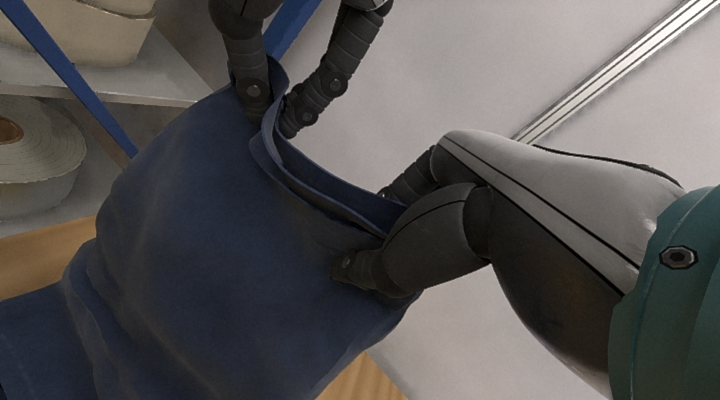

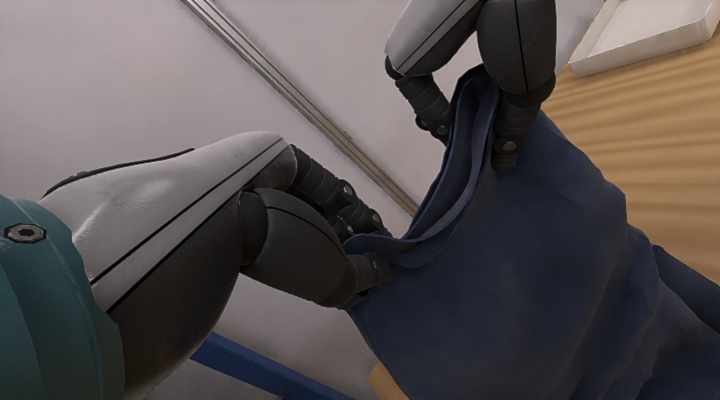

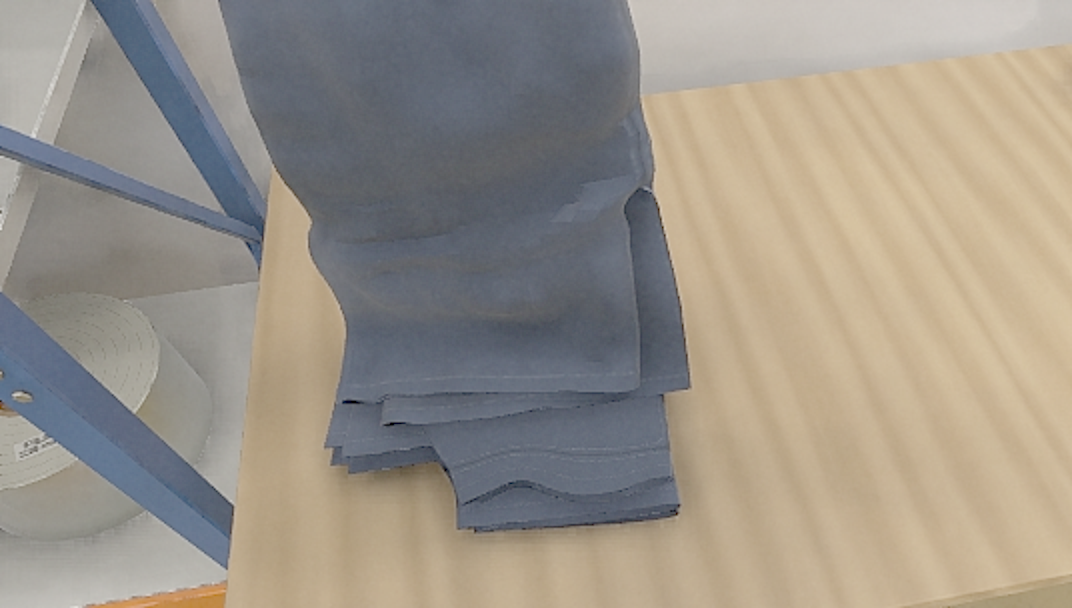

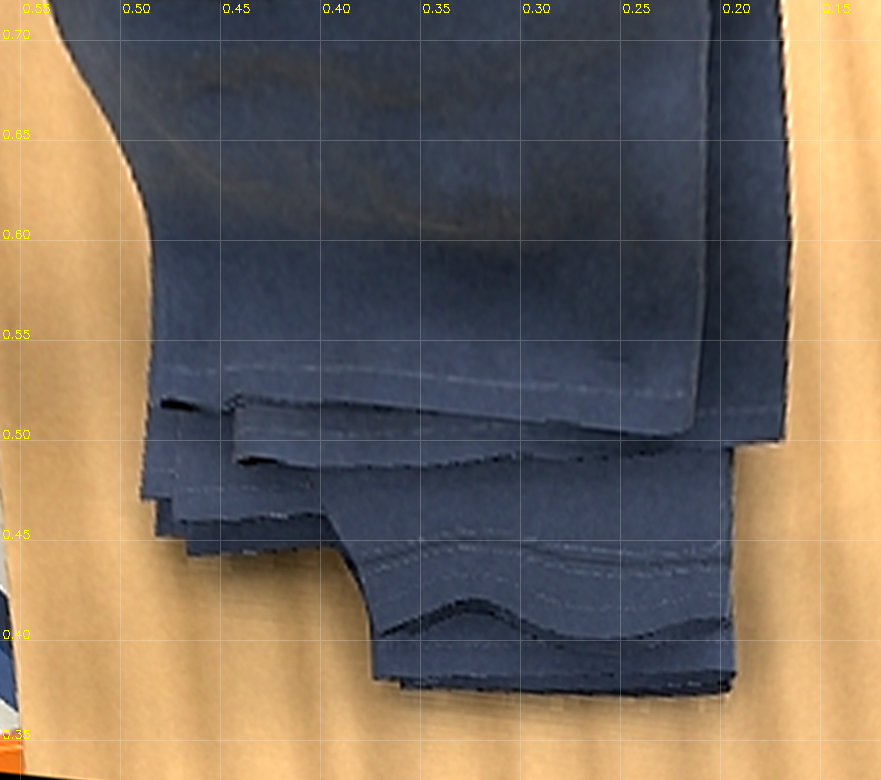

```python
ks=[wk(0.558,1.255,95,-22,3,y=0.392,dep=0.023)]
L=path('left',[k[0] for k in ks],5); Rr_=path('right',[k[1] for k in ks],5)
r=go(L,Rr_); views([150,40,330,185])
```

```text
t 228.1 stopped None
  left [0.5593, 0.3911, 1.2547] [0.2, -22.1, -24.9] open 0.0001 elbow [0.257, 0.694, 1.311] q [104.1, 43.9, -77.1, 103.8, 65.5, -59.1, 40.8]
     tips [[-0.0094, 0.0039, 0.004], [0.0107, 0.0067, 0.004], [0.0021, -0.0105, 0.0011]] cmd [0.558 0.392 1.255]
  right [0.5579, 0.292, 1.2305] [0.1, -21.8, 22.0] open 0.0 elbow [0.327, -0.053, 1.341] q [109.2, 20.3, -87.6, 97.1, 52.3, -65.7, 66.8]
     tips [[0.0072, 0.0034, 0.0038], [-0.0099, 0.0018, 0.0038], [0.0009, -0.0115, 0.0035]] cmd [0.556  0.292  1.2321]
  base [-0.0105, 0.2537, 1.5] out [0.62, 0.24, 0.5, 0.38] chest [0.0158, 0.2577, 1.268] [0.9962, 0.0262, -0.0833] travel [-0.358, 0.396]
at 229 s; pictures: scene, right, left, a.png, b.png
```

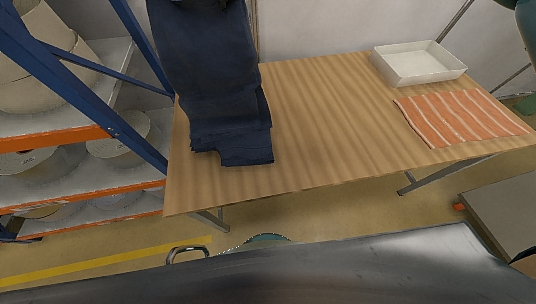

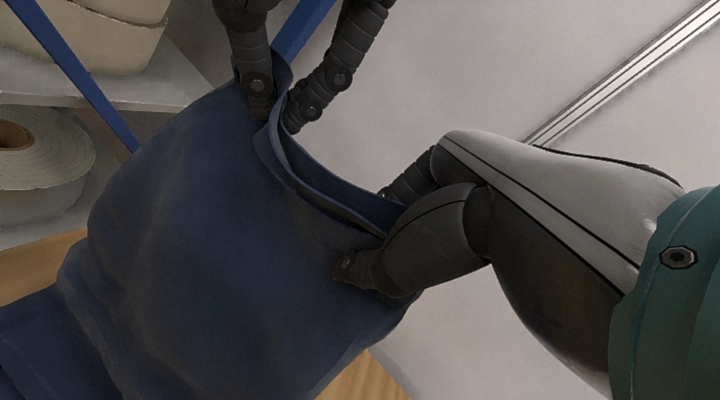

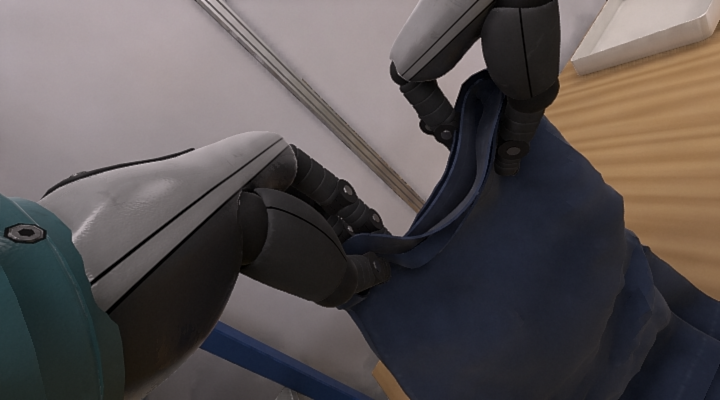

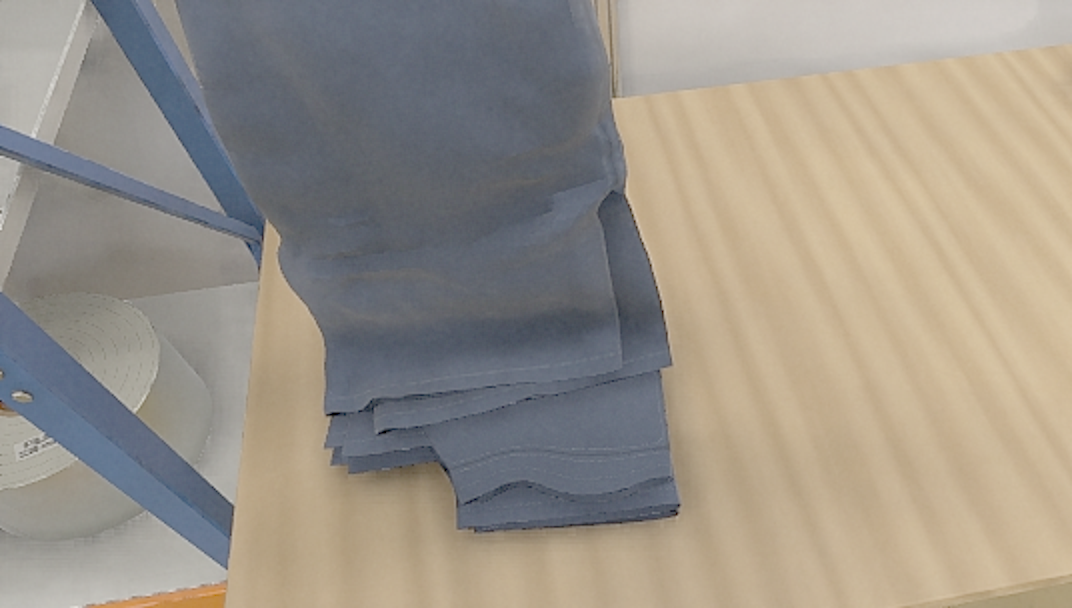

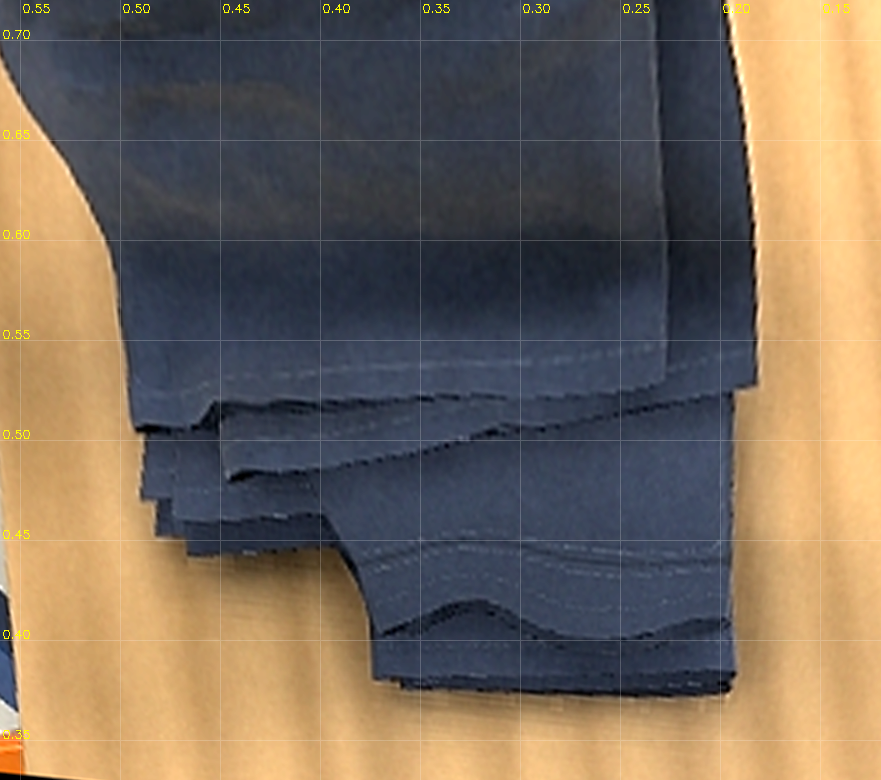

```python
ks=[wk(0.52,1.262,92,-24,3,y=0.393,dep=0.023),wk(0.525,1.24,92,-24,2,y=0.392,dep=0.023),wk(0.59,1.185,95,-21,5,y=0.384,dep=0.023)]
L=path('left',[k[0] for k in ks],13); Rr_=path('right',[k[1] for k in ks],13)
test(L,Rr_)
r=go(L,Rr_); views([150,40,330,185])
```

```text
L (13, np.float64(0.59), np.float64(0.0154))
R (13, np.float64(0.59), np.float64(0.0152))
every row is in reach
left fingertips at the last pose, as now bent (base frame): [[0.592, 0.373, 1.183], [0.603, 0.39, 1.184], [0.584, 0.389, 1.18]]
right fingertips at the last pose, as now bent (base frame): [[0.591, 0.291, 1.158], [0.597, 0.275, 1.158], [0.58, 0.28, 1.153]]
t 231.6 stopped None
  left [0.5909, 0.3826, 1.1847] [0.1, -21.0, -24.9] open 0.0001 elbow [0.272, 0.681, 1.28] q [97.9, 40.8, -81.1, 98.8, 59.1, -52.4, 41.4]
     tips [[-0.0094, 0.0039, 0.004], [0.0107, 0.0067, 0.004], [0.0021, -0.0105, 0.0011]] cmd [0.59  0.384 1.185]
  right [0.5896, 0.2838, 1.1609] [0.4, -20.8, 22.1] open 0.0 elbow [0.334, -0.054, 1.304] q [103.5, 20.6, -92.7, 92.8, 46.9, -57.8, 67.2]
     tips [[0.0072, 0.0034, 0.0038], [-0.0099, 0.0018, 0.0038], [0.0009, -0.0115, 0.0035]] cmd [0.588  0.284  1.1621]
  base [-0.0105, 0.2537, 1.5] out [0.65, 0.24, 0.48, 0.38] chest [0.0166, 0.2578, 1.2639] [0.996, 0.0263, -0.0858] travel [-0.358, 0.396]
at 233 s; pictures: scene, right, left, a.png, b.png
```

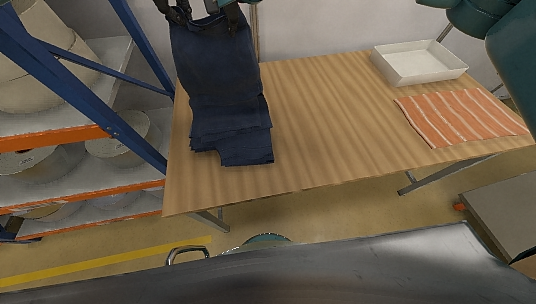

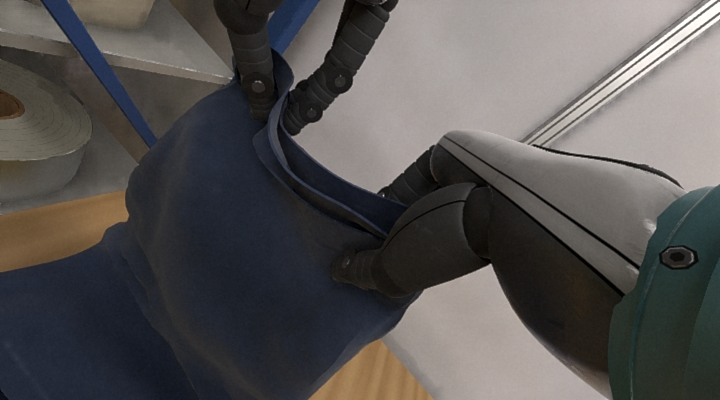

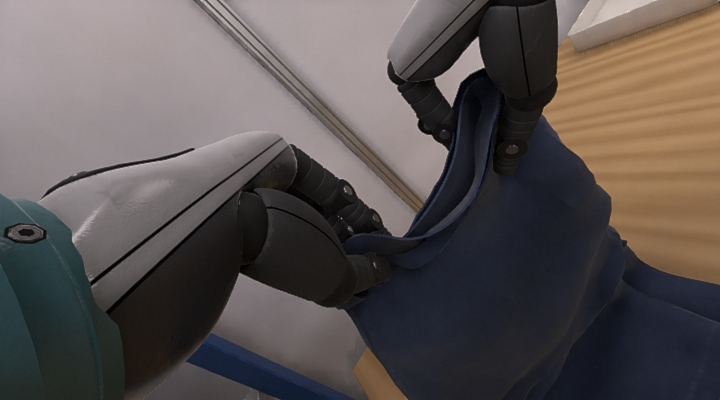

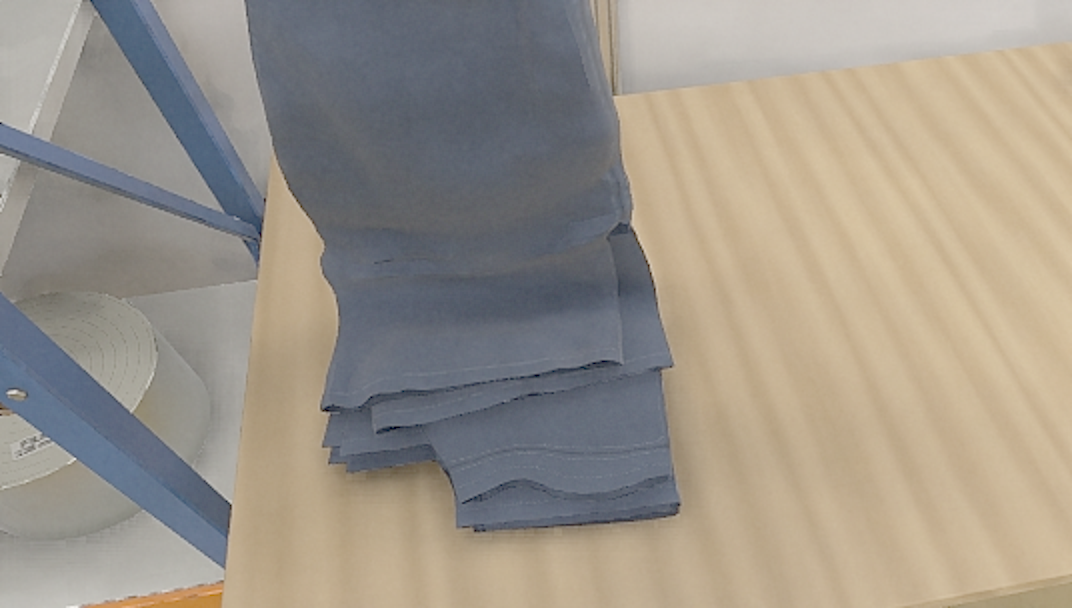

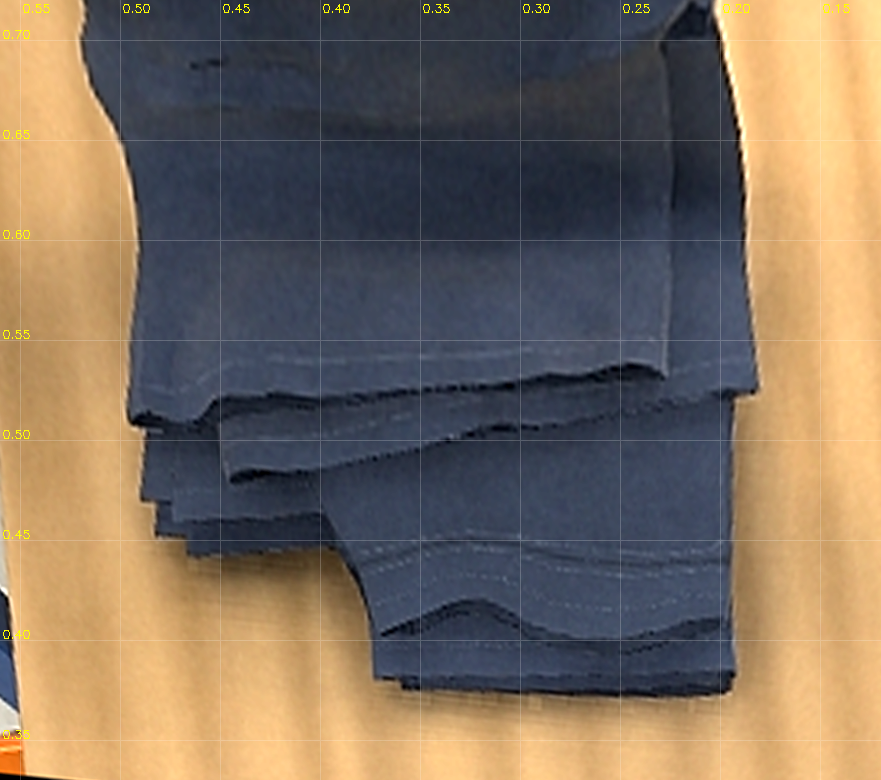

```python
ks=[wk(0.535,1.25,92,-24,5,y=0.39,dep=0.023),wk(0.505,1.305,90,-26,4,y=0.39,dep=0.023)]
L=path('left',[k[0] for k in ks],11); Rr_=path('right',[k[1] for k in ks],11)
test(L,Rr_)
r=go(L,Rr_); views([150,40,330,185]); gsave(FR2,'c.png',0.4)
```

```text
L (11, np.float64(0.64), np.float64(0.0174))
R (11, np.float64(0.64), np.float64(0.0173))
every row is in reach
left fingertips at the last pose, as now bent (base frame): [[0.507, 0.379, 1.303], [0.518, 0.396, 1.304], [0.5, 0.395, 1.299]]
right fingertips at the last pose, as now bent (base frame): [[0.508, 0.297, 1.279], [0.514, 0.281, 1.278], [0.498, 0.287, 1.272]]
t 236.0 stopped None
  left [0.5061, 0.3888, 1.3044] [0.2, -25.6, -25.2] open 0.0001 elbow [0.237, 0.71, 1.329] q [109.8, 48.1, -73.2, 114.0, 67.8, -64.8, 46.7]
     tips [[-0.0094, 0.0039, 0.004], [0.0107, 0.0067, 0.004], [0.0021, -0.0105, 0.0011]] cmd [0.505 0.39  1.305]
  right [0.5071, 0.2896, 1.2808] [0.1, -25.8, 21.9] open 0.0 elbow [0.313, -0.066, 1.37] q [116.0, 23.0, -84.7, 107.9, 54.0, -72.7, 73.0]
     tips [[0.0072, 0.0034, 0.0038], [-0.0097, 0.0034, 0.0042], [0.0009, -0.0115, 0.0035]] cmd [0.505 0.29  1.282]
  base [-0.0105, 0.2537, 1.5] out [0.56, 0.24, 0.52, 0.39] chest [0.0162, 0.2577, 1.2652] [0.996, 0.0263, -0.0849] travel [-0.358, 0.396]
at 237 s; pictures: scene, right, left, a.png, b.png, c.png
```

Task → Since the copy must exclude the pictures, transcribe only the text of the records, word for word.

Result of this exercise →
```python
ks=[wk(0.558,1.255,95,-22,3,y=0.392,dep=0.023)]
L=path('left',[k[0] for k in ks],5); Rr_=path('right',[k[1] for k in ks],5)
r=go(L,Rr_); views([150,40,330,185])
```

```text
t 228.1 stopped None
  left [0.5593, 0.3911, 1.2547] [0.2, -22.1, -24.9] open 0.0001 elbow [0.257, 0.694, 1.311] q [104.1, 43.9, -77.1, 103.8, 65.5, -59.1, 40.8]
     tips [[-0.0094, 0.0039, 0.004], [0.0107, 0.0067, 0.004], [0.0021, -0.0105, 0.0011]] cmd [0.558 0.392 1.255]
  right [0.5579, 0.292, 1.2305] [0.1, -21.8, 22.0] open 0.0 elbow [0.327, -0.053, 1.341] q [109.2, 20.3, -87.6, 97.1, 52.3, -65.7, 66.8]
     tips [[0.0072, 0.0034, 0.0038], [-0.0099, 0.0018, 0.0038], [0.0009, -0.0115, 0.0035]] cmd [0.556  0.292  1.2321]
  base [-0.0105, 0.2537, 1.5] out [0.62, 0.24, 0.5, 0.38] chest [0.0158, 0.2577, 1.268] [0.9962, 0.0262, -0.0833] travel [-0.358, 0.396]
at 229 s; pictures: scene, right, left, a.png, b.png
```






```python
ks=[wk(0.52,1.262,92,-24,3,y=0.393,dep=0.023),wk(0.525,1.24,92,-24,2,y=0.392,dep=0.023),wk(0.59,1.185,95,-21,5,y=0.384,dep=0.023)]
L=path('left',[k[0] for k in ks],13); Rr_=path('right',[k[1] for k in ks],13)
test(L,Rr_)
r=go(L,Rr_); views([150,40,330,185])
```

```text
L (13, np.float64(0.59), np.float64(0.0154))
R (13, np.float64(0.59), np.float64(0.0152))
every row is in reach
left fingertips at the last pose, as now bent (base frame): [[0.592, 0.373, 1.183], [0.603, 0.39, 1.184], [0.584, 0.389, 1.18]]
right fingertips at the last pose, as now bent (base frame): [[0.591, 0.291, 1.158], [0.597, 0.275, 1.158], [0.58, 0.28, 1.153]]
t 231.6 stopped None
  left [0.5909, 0.3826, 1.1847] [0.1, -21.0, -24.9] open 0.0001 elbow [0.272, 0.681, 1.28] q [97.9, 40.8, -81.1, 98.8, 59.1, -52.4, 41.4]
     tips [[-0.0094, 0.0039, 0.004], [0.0107, 0.0067, 0.004], [0.0021, -0.0105, 0.0011]] cmd [0.59  0.384 1.185]
  right [0.5896, 0.2838, 1.1609] [0.4, -20.8, 22.1] open 0.0 elbow [0.334, -0.054, 1.304] q [103.5, 20.6, -92.7, 92.8, 46.9, -57.8, 67.2]
     tips [[0.0072, 0.0034, 0.0038], [-0.0099, 0.0018, 0.0038], [0.0009, -0.0115, 0.0035]] cmd [0.588  0.284  1.1621]
  base [-0.0105, 0.2537, 1.5] out [0.65, 0.24, 0.48, 0.38] chest [0.0166, 0.2578, 1.2639] [0.996, 0.0263, -0.0858] travel [-0.358, 0.396]
at 233 s; pictures: scene, right, left, a.png, b.png
```






```python
ks=[wk(0.535,1.25,92,-24,5,y=0.39,dep=0.023),wk(0.505,1.305,90,-26,4,y=0.39,dep=0.023)]
L=path('left',[k[0] for k in ks],11); Rr_=path('right',[k[1] for k in ks],11)
test(L,Rr_)
r=go(L,Rr_); views([150,40,330,185]); gsave(FR2,'c.png',0.4)
```

```text
L (11, np.float64(0.64), np.float64(0.0174))
R (11, np.float64(0.64), np.float64(0.0173))
every row is in reach
left fingertips at the last pose, as now bent (base frame): [[0.507, 0.379, 1.303], [0.518, 0.396, 1.304], [0.5, 0.395, 1.299]]
right fingertips at the last pose, as now bent (base frame): [[0.508, 0.297, 1.279], [0.514, 0.281, 1.278], [0.498, 0.287, 1.272]]
t 236.0 stopped None
  left [0.5061, 0.3888, 1.3044] [0.2, -25.6, -25.2] open 0.0001 elbow [0.237, 0.71, 1.329] q [109.8, 48.1, -73.2, 114.0, 67.8, -64.8, 46.7]
     tips [[-0.0094, 0.0039, 0.004], [0.0107, 0.0067, 0.004], [0.0021, -0.0105, 0.0011]] cmd [0.505 0.39  1.305]
  right [0.5071, 0.2896, 1.2808] [0.1, -25.8, 21.9] open 0.0 elbow [0.313, -0.066, 1.37] q [116.0, 23.0, -84.7, 107.9, 54.0, -72.7, 73.0]
     tips [[0.0072, 0.0034, 0.0038], [-0.0097, 0.0034, 0.0042], [0.0009, -0.0115, 0.0035]] cmd [0.505 0.29  1.282]
  base [-0.0105, 0.2537, 1.5] out [0.56, 0.24, 0.52, 0.39] chest [0.0162, 0.2577, 1.2652] [0.996, 0.0263, -0.0849] travel [-0.358, 0.396]
at 237 s; pictures: scene, right, left, a.png, b.png, c.png
```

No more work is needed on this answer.